The reversible chemoenzymatic labeling strategy allows for an in-depth analysis of protein O-GlcNAcylation

O-Linked β-N-acetylglucosamine (O-GlcNAcylation), an important post-translational modification (PTM) of proteins, is involved in diverse biological functions.

Reversible modification of O-GlcNAc confers on-off protein functions during biological processes. Aberrations in O-GlcNAcylation are closely associated with many metabolic diseases along with the invasion and metastasis of several tumors.

Recently, a research team led by Prof.

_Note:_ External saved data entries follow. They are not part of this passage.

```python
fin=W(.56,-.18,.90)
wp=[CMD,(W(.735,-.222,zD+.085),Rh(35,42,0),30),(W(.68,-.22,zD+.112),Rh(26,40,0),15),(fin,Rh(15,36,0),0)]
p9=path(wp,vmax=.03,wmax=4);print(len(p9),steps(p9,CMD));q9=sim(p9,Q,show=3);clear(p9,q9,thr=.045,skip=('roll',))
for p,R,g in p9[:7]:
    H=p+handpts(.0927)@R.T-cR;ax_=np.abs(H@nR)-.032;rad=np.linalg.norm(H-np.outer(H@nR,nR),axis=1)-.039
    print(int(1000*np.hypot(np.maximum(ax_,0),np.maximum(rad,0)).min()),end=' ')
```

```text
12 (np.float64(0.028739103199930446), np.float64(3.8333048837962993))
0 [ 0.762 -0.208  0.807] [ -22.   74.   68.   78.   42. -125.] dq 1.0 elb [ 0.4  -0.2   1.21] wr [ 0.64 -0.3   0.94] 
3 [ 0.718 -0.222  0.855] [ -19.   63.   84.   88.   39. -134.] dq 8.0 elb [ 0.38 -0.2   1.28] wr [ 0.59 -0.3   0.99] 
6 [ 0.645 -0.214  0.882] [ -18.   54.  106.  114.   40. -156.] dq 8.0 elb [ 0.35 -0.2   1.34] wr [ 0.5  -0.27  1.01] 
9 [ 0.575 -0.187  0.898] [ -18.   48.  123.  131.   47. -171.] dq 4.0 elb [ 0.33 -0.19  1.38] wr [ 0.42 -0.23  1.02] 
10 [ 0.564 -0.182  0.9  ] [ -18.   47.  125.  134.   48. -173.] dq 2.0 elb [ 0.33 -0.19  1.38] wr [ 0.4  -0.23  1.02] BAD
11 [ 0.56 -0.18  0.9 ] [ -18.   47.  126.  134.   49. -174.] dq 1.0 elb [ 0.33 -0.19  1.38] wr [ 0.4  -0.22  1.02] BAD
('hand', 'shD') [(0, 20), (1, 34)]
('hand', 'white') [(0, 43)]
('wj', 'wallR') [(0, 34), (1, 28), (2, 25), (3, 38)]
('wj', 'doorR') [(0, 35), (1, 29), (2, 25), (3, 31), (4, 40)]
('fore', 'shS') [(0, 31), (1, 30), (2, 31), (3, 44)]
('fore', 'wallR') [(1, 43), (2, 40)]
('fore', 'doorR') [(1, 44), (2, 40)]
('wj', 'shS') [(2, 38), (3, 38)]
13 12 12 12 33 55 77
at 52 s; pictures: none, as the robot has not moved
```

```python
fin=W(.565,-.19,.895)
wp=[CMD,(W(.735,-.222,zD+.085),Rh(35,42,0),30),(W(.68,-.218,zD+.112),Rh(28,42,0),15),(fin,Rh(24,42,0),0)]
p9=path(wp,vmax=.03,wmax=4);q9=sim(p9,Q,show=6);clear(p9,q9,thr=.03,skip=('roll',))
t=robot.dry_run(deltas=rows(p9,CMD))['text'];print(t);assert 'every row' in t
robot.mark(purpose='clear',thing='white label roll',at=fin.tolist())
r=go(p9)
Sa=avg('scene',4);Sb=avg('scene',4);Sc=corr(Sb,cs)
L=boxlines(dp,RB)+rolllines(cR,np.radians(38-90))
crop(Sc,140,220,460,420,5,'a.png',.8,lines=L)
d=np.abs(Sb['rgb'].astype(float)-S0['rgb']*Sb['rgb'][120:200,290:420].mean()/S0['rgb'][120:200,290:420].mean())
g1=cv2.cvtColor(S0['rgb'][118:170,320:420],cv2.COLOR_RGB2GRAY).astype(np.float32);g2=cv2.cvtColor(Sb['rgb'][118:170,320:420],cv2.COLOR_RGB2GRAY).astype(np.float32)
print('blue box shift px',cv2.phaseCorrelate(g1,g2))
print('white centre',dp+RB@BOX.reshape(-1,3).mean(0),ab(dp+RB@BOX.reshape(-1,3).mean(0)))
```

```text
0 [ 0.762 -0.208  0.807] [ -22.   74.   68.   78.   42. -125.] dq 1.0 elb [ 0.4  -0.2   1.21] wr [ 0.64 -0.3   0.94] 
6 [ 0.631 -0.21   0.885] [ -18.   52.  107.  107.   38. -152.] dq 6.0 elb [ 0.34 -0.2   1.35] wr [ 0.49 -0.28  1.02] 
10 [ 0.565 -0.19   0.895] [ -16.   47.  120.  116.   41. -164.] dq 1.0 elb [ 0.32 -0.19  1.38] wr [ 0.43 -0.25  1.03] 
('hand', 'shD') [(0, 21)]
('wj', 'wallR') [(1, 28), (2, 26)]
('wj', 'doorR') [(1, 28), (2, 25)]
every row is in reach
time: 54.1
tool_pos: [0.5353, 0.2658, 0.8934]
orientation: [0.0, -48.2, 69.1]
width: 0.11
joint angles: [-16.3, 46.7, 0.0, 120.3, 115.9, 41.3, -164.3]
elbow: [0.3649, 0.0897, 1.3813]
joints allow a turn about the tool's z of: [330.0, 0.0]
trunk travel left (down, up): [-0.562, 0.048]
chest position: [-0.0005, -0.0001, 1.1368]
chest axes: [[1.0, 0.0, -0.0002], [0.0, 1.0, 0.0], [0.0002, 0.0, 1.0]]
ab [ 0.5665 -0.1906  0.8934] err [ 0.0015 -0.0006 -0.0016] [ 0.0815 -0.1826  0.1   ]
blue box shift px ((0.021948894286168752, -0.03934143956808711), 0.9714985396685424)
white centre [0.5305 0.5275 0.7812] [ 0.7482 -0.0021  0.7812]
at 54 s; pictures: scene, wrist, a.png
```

Ye Mingliang and Prof. Qin Hongqiang from the Dalian Institute of Chemical Physics (DICP) of the Chinese Academy of Sciences (CAS), in collaboration with Prof. Huang Wei from the Shanghai Institute of Materia Medica of CAS, developed a new strategy of reversible chemoenzymatic labeling of O-GlcNAc glycopeptides, which enabled in-depth analysis of protein O-GlcNAcylation.

Their results were published in applied Chemistry on March 14th.

To enable proteome-wide analysis of O-GlcNAcylation, it is essential to selectively enrich for glycopeptides from digests of complex samples.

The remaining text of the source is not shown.